For an EB-2 NIW (self-petition), Stages 1 and 2 are skipped entirely.
Stage 1: Prevailing wage determination (PWD)
The employer files Form ETA-9141 with the DOL’s National Prevailing Wage Center to get the minimum wage for your role/location.
| 2026 metric | Typical |
|---|---|
| Standard processing | 4–6 months |
| Redetermination requests | +1–2 months |
Not skippable for PERM cases (NIW skips this entirely).

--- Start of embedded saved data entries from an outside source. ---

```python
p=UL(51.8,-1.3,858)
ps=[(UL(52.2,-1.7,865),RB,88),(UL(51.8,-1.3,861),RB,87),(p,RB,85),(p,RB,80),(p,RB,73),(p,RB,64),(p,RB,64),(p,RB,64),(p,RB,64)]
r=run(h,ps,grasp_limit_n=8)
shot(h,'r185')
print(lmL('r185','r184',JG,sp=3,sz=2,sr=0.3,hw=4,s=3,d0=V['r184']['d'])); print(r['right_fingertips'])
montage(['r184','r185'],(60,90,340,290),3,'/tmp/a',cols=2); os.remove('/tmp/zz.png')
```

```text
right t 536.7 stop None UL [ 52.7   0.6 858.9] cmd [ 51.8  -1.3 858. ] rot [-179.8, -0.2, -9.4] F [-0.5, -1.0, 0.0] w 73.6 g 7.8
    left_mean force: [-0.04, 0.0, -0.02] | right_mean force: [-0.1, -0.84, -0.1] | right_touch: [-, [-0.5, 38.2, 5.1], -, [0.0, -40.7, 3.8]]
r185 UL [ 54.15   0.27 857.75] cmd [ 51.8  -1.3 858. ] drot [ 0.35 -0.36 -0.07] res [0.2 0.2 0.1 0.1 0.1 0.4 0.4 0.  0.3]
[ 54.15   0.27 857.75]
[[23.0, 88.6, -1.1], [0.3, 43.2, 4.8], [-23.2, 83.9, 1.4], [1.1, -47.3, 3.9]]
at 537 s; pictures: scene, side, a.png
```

Stage 2: PERM (recruitment + ETA-9089)
Once the PWD is back, the employer runs the recruitment — required job order, two Sunday newspaper ads (or web equivalents), three additional recruitment steps for professional roles — then files ETA-9089 with DOL.
| 2026 metric | Typical |
|---|---|
| Recruitment period (mandatory minimum) | 60 days |
| Quiet period before filing PERM | 30 days |
| DOL processing of ETA-9089 | 8–14 months |
| If audited | +6–12 months |
Total Stage 2: usually 12–18 months for a non-audited filing.
Stage 3: I-140 immigrant petition
After PERM is certified, the employer files Form I-140 with USCIS.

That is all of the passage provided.